第二百二十六話【魔人カドー】

 東京都C区N町——首相官邸。古溝官房長官の定例記者会見が始まった。この会見が後の政治史に残るほどの重大記者会見になろうとは、現在この場にいる者としてそれを知る者は古溝以外にはいない。


「本日、ASH新聞本社における立てこもり事件で犠牲者が出てしまいました。心よりお悔やみ申し上げます」と古溝はまず切り出した。
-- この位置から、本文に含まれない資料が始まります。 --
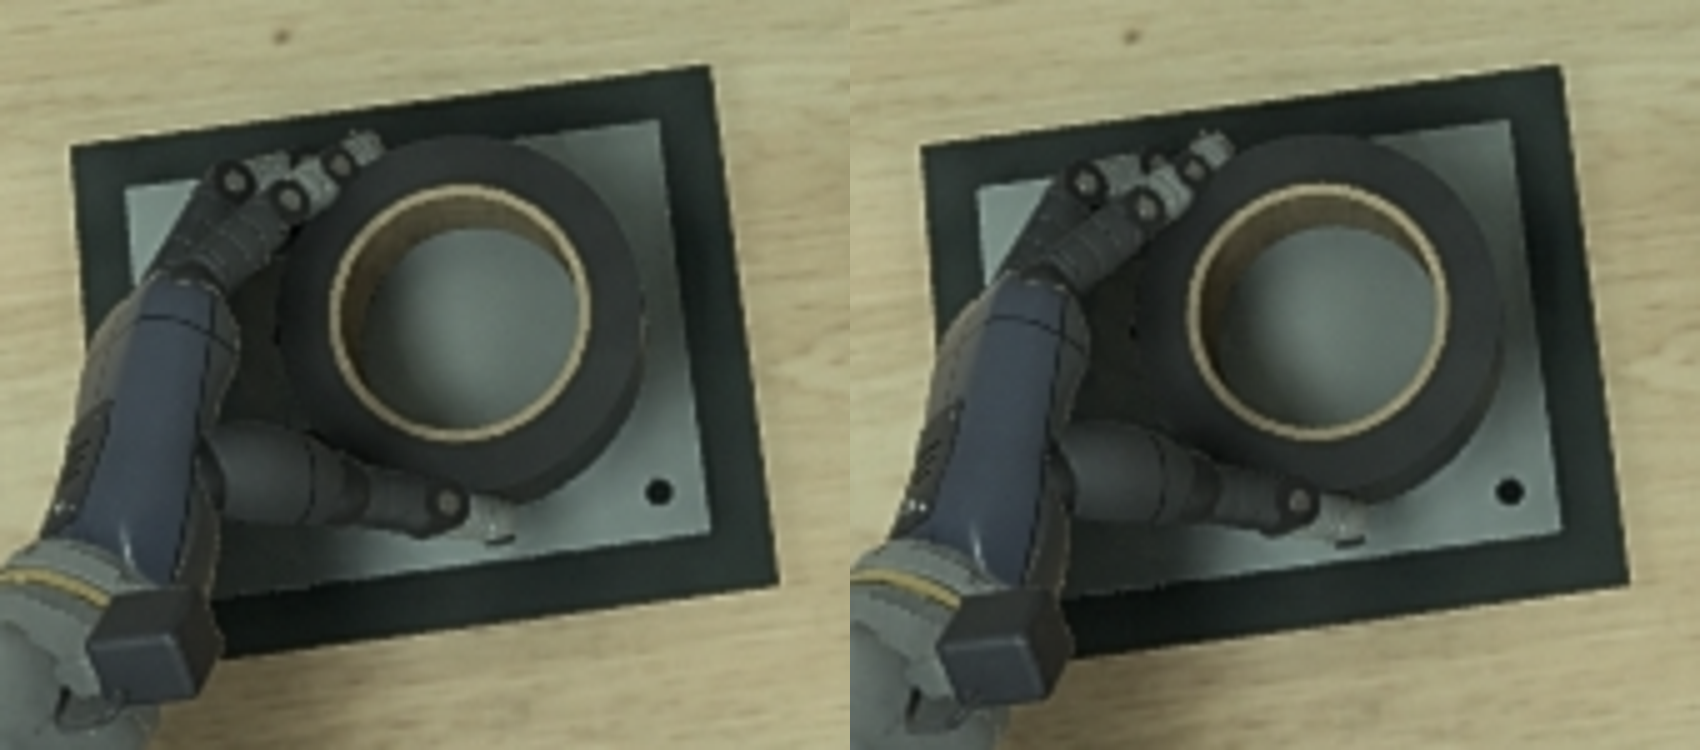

 救命センターに担ぎ込まれたASH新聞社論説委員は、やはり助からなかった。そしてこの場に詰めかけたありとあらゆるマスコミに所属する政治記者達は、当然官房長官の口から〝真っ当な常識〟が語られるものだと根っから信じ、僅かの疑いも挟んでいなかった。

 そんな空気の中古溝は続けていく。

「現行犯逮捕された容疑者から首相官邸のサイト宛てに犯行声明文が送られていました。投稿時間を確認しましたところ、現在進行形で犯行が行われているその最中の時間でした——」


 官房長官のこの発言に記者会見場がどよめく。


「——事の特殊性、異常性を鑑み、情報公開の観点から『秘密主義はよろしくない』との総理の判断で今からこの私が代読させて頂きます」


 この言にどよめき再び。〝犯罪者の言い分〟の広報を政府が行うなど前代未聞である。ほどなくめいめいが声を挙げ始め、それは一大ブーイングの嵐となった。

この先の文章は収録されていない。